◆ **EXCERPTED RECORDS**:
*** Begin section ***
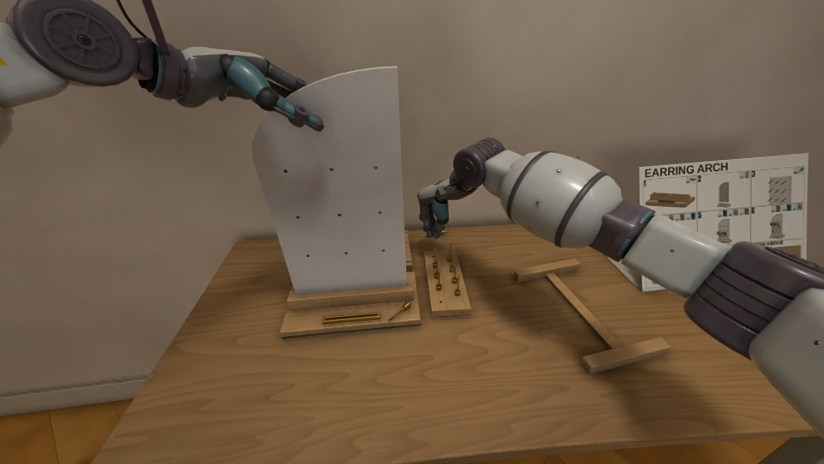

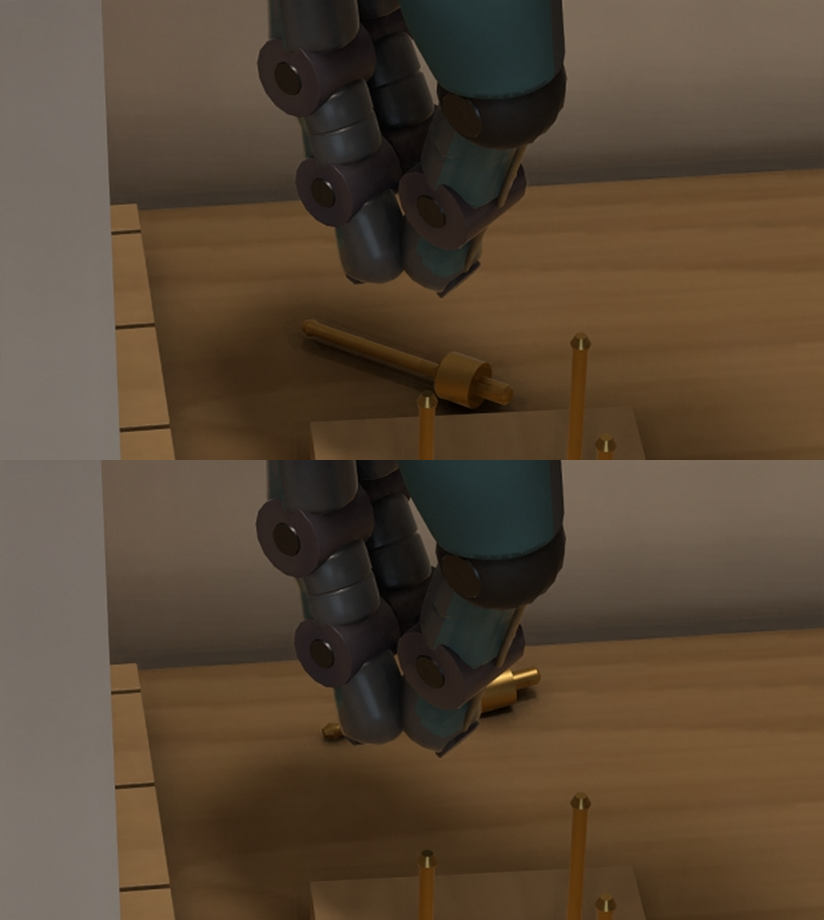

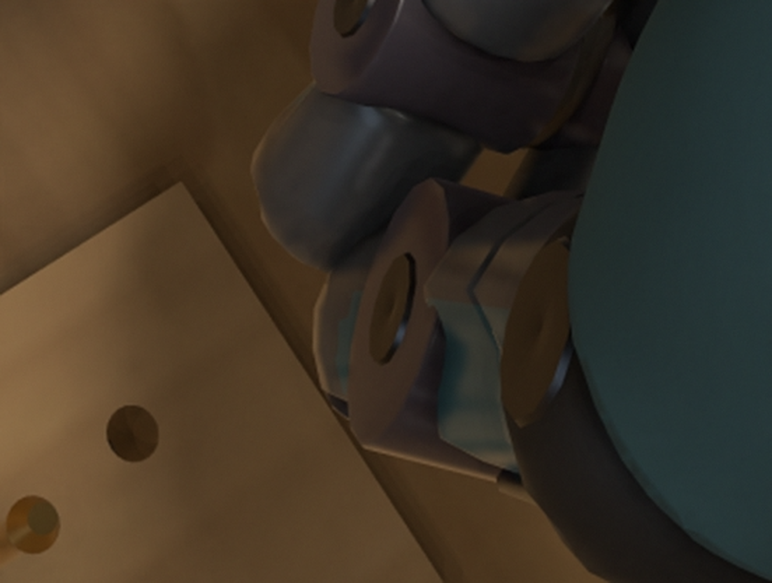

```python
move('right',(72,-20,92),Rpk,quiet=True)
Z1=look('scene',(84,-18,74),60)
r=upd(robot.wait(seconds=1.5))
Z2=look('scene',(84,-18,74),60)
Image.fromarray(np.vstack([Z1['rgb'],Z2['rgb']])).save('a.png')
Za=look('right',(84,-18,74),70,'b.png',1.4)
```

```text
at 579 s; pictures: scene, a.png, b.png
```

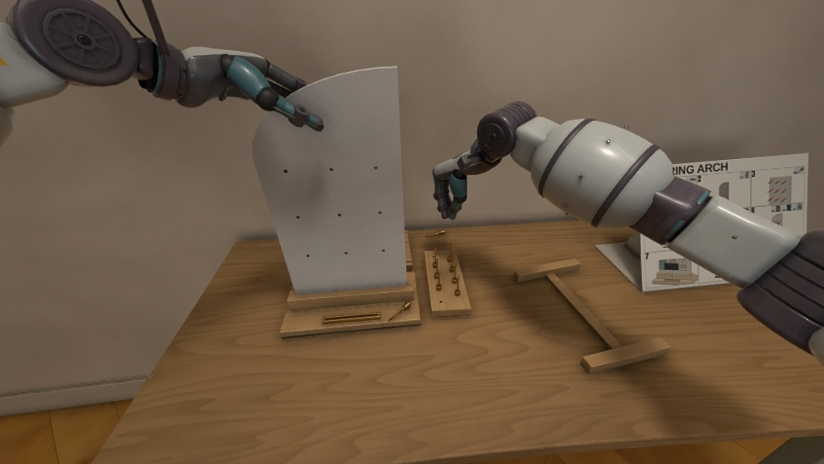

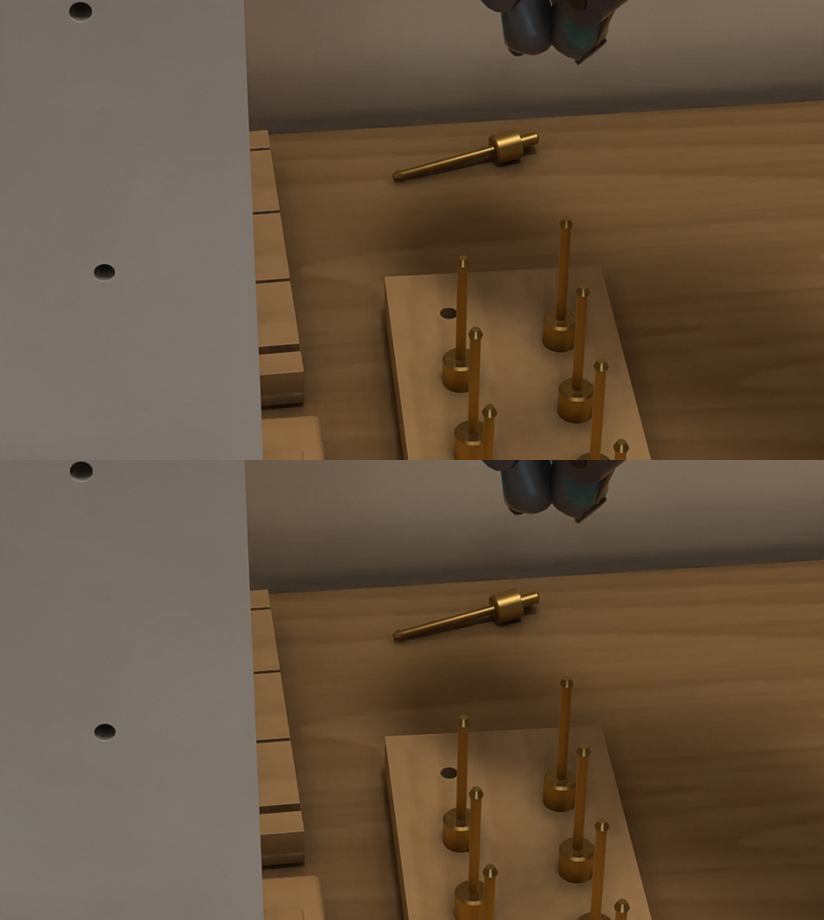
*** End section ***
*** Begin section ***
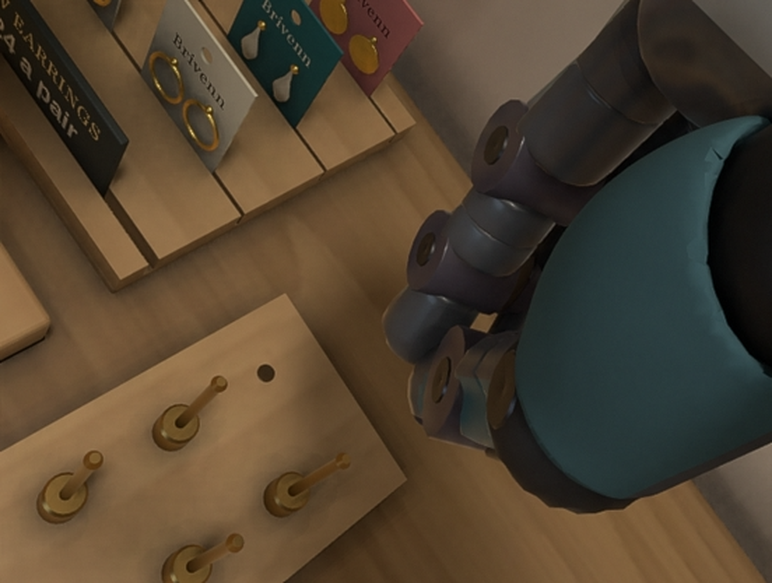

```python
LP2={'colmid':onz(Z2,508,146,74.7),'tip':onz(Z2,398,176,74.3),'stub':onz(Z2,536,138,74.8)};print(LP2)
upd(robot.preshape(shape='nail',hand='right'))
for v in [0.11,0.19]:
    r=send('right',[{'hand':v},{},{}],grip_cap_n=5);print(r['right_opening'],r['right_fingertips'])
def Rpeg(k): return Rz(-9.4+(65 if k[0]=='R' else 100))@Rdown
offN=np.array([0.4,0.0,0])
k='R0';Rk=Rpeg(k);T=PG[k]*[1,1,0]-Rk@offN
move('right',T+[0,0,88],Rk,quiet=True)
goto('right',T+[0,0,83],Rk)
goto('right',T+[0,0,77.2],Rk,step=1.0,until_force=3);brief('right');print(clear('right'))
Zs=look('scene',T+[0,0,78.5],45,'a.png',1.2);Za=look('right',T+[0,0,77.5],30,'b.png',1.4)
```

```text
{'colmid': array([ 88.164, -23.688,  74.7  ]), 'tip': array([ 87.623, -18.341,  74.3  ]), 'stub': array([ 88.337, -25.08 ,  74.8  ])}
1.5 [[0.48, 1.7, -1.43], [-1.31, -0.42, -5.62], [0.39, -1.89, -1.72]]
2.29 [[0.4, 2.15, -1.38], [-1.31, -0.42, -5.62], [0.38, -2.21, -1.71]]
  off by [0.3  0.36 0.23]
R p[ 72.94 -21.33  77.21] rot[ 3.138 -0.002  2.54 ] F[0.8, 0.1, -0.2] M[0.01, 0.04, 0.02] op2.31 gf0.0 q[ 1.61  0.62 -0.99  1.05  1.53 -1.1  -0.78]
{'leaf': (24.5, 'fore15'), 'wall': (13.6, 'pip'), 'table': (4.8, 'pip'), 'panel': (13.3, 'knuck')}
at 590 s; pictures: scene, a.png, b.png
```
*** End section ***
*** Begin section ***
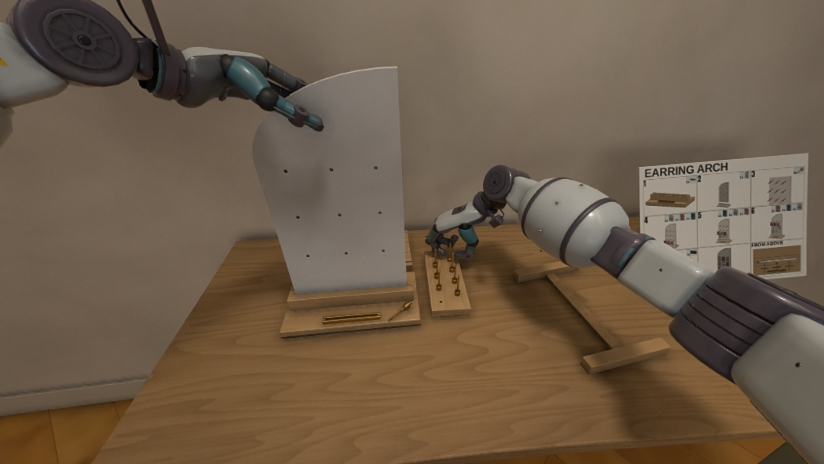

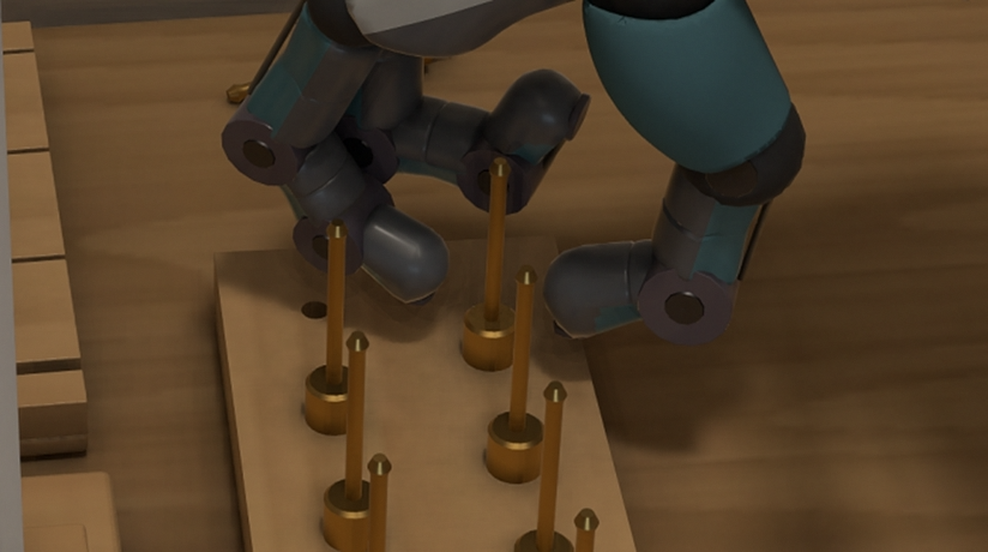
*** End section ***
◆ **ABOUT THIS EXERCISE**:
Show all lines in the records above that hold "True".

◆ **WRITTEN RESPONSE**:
move('right',(72,-20,92),Rpk,quiet=True)
move('right',T+[0,0,88],Rk,quiet=True)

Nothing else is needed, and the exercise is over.